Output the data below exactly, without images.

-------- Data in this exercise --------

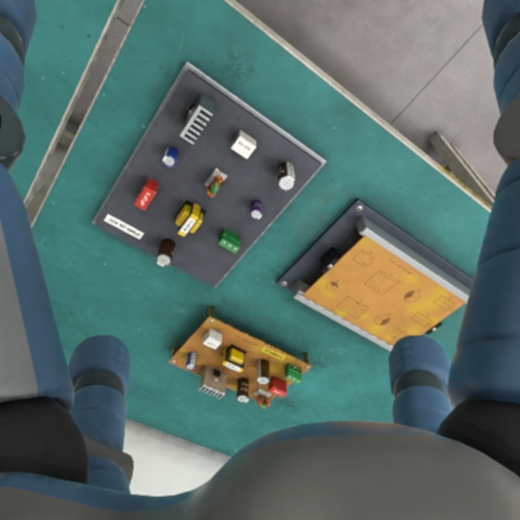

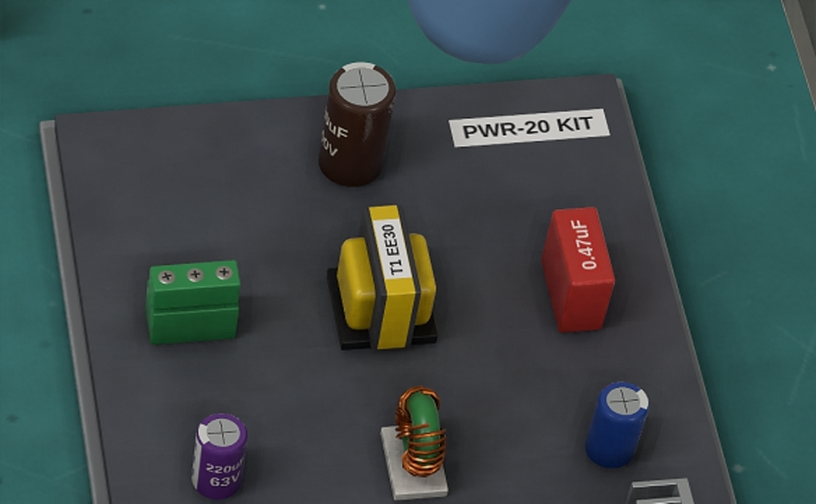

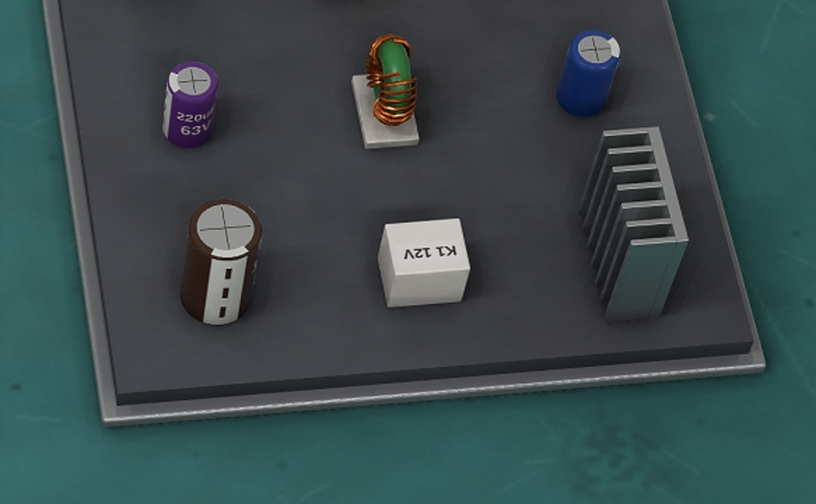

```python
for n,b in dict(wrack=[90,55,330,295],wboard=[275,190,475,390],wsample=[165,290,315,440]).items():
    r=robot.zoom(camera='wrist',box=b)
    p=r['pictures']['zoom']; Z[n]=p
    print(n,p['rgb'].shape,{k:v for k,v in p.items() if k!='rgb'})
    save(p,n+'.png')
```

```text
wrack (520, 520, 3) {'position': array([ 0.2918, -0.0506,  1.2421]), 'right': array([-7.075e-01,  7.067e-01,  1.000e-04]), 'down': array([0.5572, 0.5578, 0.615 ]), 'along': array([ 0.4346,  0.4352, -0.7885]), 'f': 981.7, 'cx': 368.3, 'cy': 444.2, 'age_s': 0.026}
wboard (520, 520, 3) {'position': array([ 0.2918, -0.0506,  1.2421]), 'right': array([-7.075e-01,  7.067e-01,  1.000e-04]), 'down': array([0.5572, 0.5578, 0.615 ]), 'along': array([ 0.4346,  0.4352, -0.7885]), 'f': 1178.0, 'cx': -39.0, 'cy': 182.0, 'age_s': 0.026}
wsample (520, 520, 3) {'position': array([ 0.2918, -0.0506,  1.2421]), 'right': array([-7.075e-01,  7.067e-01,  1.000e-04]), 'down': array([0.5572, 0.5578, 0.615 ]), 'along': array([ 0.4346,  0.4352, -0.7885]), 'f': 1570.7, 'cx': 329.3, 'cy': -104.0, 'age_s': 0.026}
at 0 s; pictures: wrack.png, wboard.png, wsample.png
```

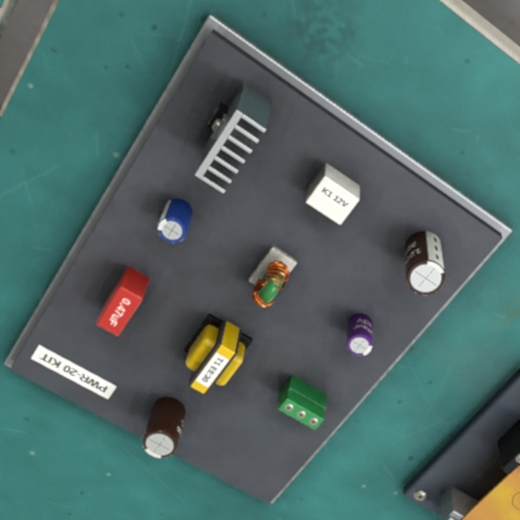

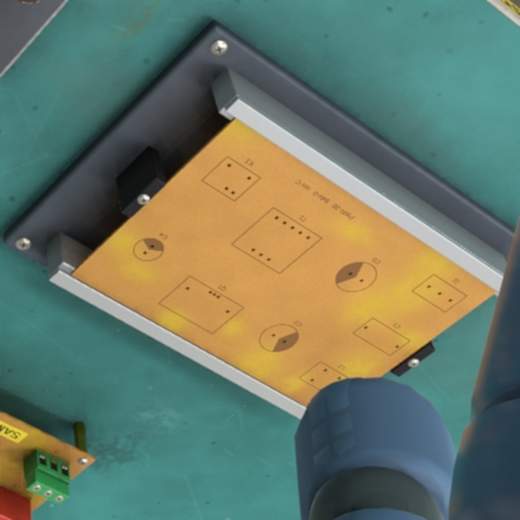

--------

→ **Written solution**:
```python
for n,b in dict(wrack=[90,55,330,295],wboard=[275,190,475,390],wsample=[165,290,315,440]).items():
    r=robot.zoom(camera='wrist',box=b)
    p=r['pictures']['zoom']; Z[n]=p
    print(n,p['rgb'].shape,{k:v for k,v in p.items() if k!='rgb'})
    save(p,n+'.png')
```

```text
wrack (520, 520, 3) {'position': array([ 0.2918, -0.0506,  1.2421]), 'right': array([-7.075e-01,  7.067e-01,  1.000e-04]), 'down': array([0.5572, 0.5578, 0.615 ]), 'along': array([ 0.4346,  0.4352, -0.7885]), 'f': 981.7, 'cx': 368.3, 'cy': 444.2, 'age_s': 0.026}
wboard (520, 520, 3) {'position': array([ 0.2918, -0.0506,  1.2421]), 'right': array([-7.075e-01,  7.067e-01,  1.000e-04]), 'down': array([0.5572, 0.5578, 0.615 ]), 'along': array([ 0.4346,  0.4352, -0.7885]), 'f': 1178.0, 'cx': -39.0, 'cy': 182.0, 'age_s': 0.026}
wsample (520, 520, 3) {'position': array([ 0.2918, -0.0506,  1.2421]), 'right': array([-7.075e-01,  7.067e-01,  1.000e-04]), 'down': array([0.5572, 0.5578, 0.615 ]), 'along': array([ 0.4346,  0.4352, -0.7885]), 'f': 1570.7, 'cx': 329.3, 'cy': -104.0, 'age_s': 0.026}
at 0 s; pictures: wrack.png, wboard.png, wsample.png
```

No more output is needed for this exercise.